La Camera ha approvato il testo che riunisce tre proposte di legge per l'introduzione di un sistema di tracciabilità (anche digitale) dei prodotti italiani finalizzato alla tutela del consumatore

Si' della Camera alle nuove disposizioni per la tutela del made in Italy: l'Aula ha approvato il testo che riunisce tre proposte di legge per l'introduzione di un sistema di tracciabilità (anche digitale) dei prodotti italiani finalizzato alla tutela del consumatore. Tra i firmatari anche il deputato forlivese Bruno Molea, vice capogruppo alla Camera di Scelta Civica: "Così tuteliamo le nostre imprese e i nostri artigiani, a tutela delle eccellenze della nostra terra ma anche dei consumatori, con un occhio di riguardo alla mia Romagna, che di ricchezze in tal senso ne ha da vendere". Il testo passa ora al Senato.

L'Aula ha appena detto sì alle tre proposte di legge riunite presentate da oltre 50 deputati, tra cui il forlivese Molea, che si preoccupano di "migliorare l'accesso alle informazioni che consentono la tracciabilità dei prodotti, al fine di promuovere il diritto all'informazione dei consumatori e tutelarne gli interessi», e di «promuovere e incentivare i produttori che volontariamente si dotino di tecnologia per la tracciabilità dei propri prodotti», ha spiegato la relatrice Caterina Bini. Una formula, quella degli incentivi, volta a promuovere l'attività dei produttori italiani, tutelando la loro opera. Sotto il profilo tecnico, il codice identificativo che verrà assegnato ai prodotti consisterà in un segno unico e non riproducibile, ottimizzato per il sistema mobile e le sue future evoluzioni e per le applicazioni per smartphone e tablet e i loro futuri sviluppi tecnologici".

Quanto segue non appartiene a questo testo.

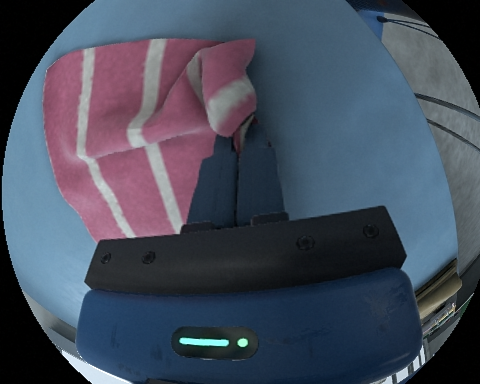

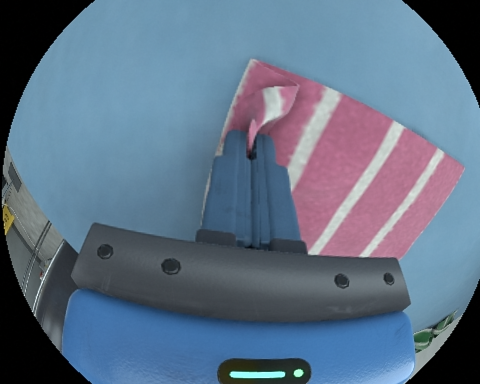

Sono poi rimesse ad un regolamento del Ministro dello sviluppo economico la definizione delle specifiche tecniche delle applicazioni volte ad assicurare la tracciabilità attraverso i codici identificativi, le modalità operative per le certificazioni e le modalità di accreditamento dei produttori delle medesime applicazioni, nonché le tecnologie utilizzabili. Ma la norma prevede anche finanziamenti e contributi a tasso agevolato per gli investimenti in macchinari, impianti, beni strumentali d'impresa, attrezzature nuove di fabbrica ad uso produttivo, nonché per gli investimenti in hardware, in software e in tecnologie digitali.

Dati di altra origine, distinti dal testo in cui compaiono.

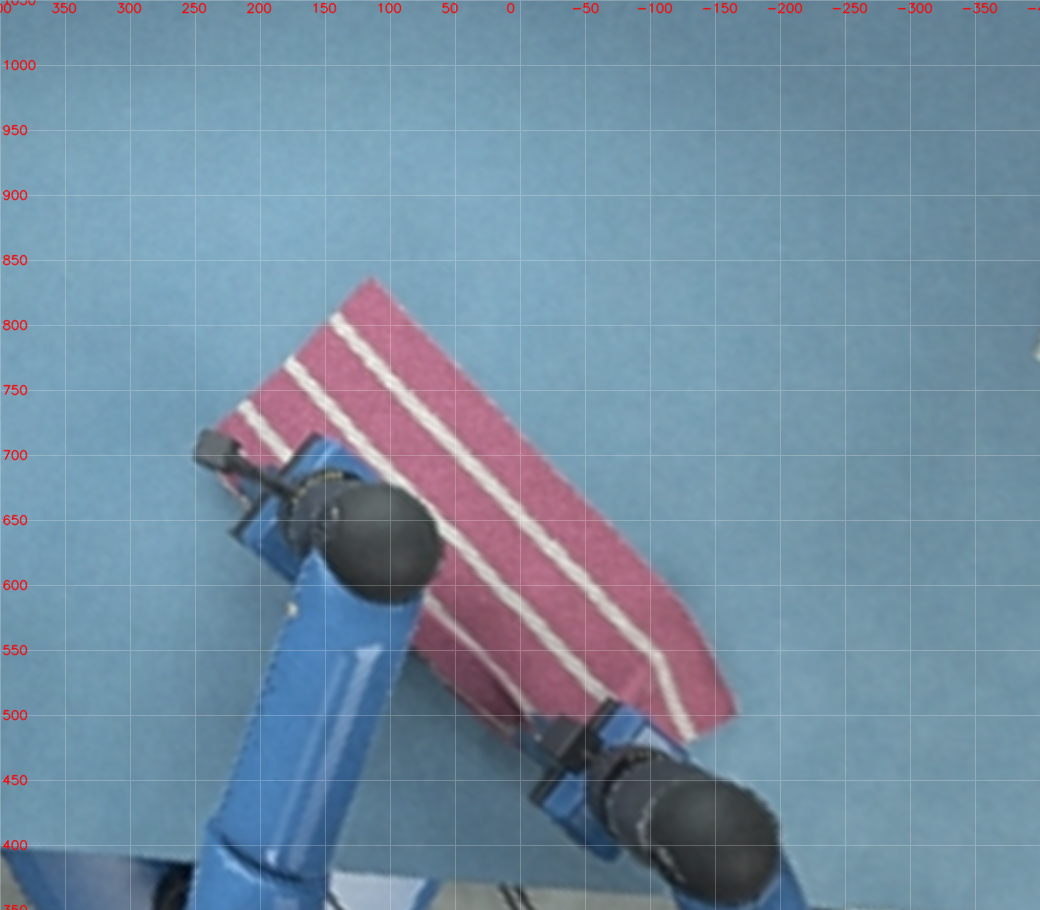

"Il sistema di tracciabilità presenta tre caratteristiche - spiega l'onorevole Molea -: consente a tutti i consumatori un'informazione puntuale e trasparente sui prodotti, evita contraffazioni e frodi, elemento fondamentale per combattere l'abusivismo commerciale, e permette alle imprese di garantire la qualità dei prodotti e dei materiali attraverso un sistema in grado di promuoverne la diffusione sui mercati globali. A livello europeo, norme sulla difesa del made in Italy già esistevano, ma con una legge interna facciamo un passo ulteriore: difendiamo e incentiviamo la "ricchezza" artigiana italiana".